4.11  The Administrator has the power to go to Court for an Order if it is believed that any secured creditor is behaving unreasonably and obstructing the process of the administration.

4.12  The Administrator’s preferred bidder for Morwellham has orally indicated to officers a willingness to continue to provide public access to the Morwellham site and a desire to complete the outstanding intended works for the site. The Head of Economic and Community Development had discussions with the preferred bidders before the close of the bid process. He explained in some detail what aspects of the site would need to continue to provide public access and the potential HLF funds that may still be available to draw down, providing the necessary formal agreements over access can be secured.

4.13  The HLF have indicated that public access would need to be provided under a formal agreement for 30 years. The HLF are also seeking assurances that the TVMHP can continue to achieve the original approved purposes both in respect of investment already made and any future project work at Morwellham. This will include an agreement with any purchaser on how this can be achieved and may include leases with a public body (probably WDBC) on any future project works.

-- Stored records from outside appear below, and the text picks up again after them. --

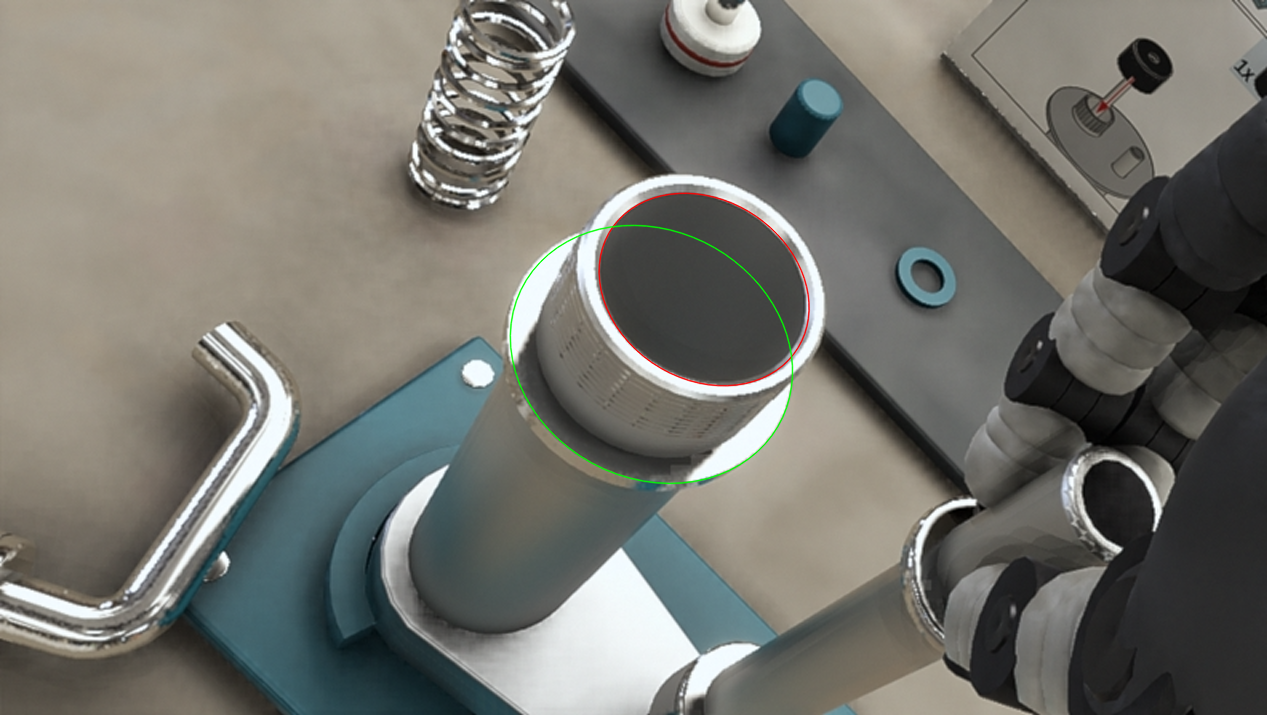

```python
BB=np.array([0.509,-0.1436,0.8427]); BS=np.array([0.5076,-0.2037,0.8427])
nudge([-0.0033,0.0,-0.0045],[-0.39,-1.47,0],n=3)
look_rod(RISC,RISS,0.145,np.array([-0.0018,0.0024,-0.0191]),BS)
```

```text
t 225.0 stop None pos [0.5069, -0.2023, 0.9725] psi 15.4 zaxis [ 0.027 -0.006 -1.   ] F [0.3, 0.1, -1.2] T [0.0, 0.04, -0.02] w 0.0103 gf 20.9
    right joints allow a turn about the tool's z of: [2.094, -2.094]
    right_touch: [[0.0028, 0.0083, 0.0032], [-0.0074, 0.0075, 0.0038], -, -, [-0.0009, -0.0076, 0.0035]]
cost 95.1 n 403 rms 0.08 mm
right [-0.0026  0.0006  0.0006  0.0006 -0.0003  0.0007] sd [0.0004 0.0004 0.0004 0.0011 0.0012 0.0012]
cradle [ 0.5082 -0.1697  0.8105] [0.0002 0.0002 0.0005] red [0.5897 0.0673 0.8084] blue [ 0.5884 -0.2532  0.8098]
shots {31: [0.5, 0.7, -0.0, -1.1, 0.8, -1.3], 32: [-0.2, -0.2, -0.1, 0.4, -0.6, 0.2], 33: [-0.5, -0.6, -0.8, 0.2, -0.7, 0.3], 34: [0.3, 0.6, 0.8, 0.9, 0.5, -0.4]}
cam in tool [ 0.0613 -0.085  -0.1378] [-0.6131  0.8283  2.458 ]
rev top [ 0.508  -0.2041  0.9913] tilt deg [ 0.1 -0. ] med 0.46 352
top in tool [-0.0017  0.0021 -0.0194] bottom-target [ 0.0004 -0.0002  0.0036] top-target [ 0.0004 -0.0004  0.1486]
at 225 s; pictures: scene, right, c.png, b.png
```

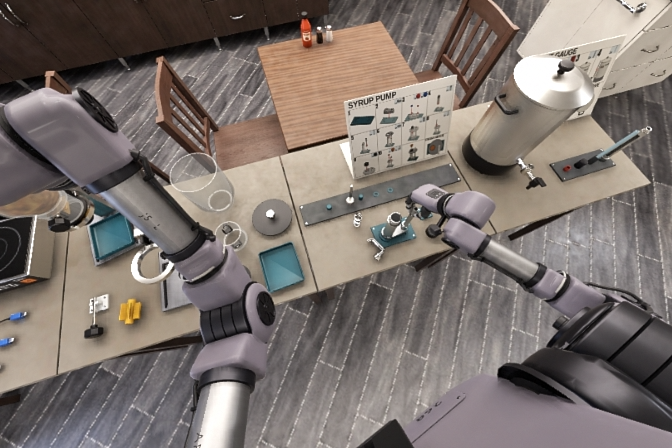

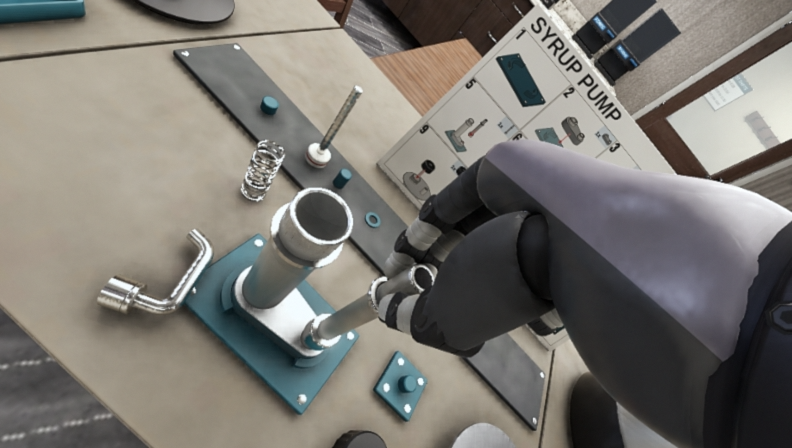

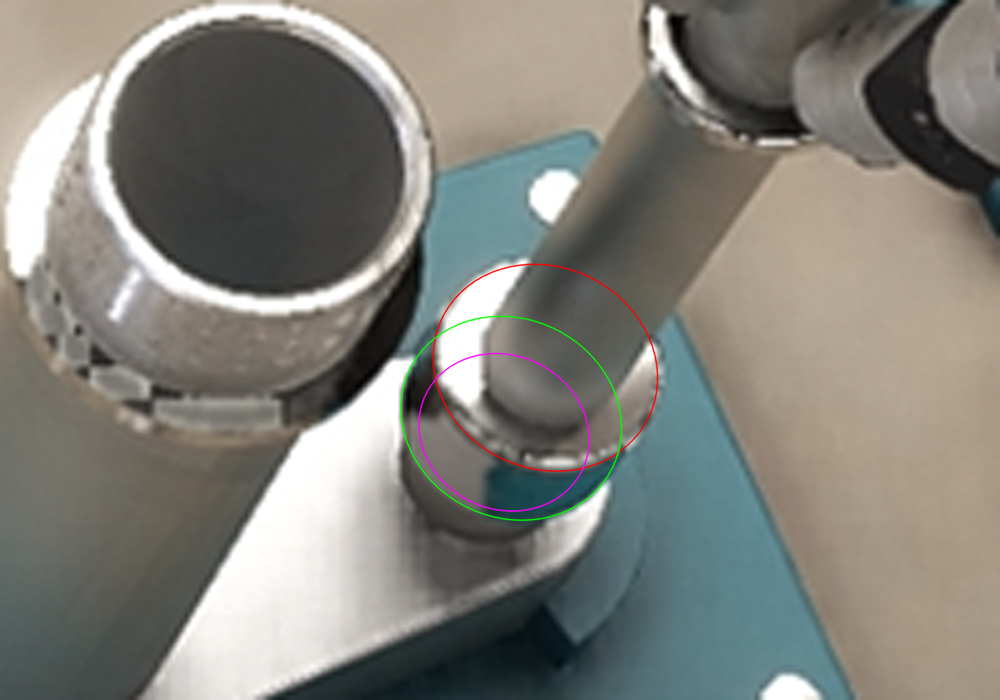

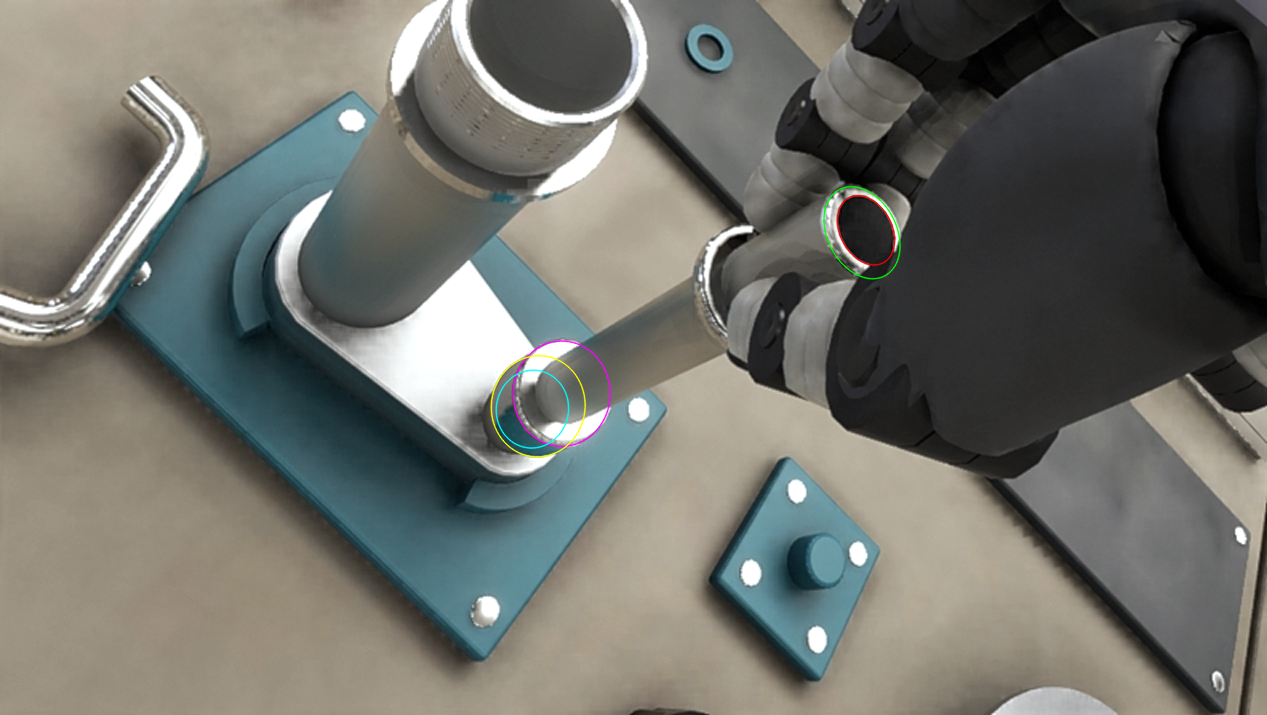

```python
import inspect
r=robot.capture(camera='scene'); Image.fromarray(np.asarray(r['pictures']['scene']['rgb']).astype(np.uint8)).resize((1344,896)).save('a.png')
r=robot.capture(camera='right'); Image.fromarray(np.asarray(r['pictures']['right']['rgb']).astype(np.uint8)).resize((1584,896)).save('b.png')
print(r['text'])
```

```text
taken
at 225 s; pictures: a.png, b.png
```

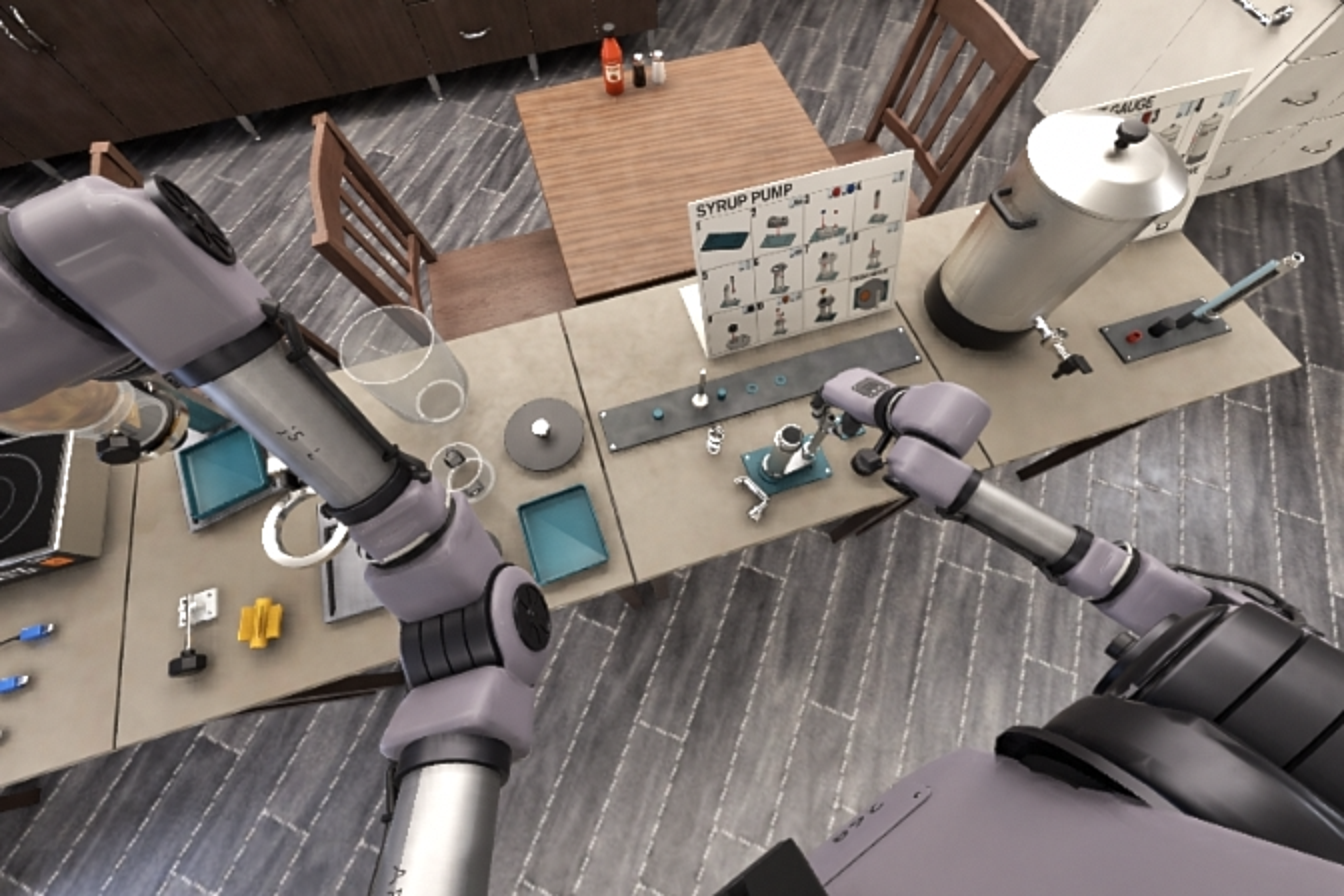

4.14  At the time of drafting this report officers are trying to develop a form of agreement that the HLF Board of Trustees would be willing to accept so as to avoid the claw back provision being invoked and which would also be acceptable to the preferred bidders. These discussions are ongoing and of necessity an oral update will be provided to Members at the meeting.

Proposed future use of Morwellham and implications for the Borough Council

4.15  The preferred bidders currently operate a visitor attraction elsewhere in Devon and another leisure related business. Their intentions are to re-open Morwellham to the public throughout the year through an overall admission charge and possibly free entry in the winter months. The preferred bidder is keen to maintain and develop Morwellham Quay’s links with schools and other education establishments. Its proposed role within the World Heritage Site as a key centre is welcomed and the bidders wish to embrace links with the Cornwall and West Devon Mining Landscape working in conjunction with the TVMHP and help to continue to deliver the project.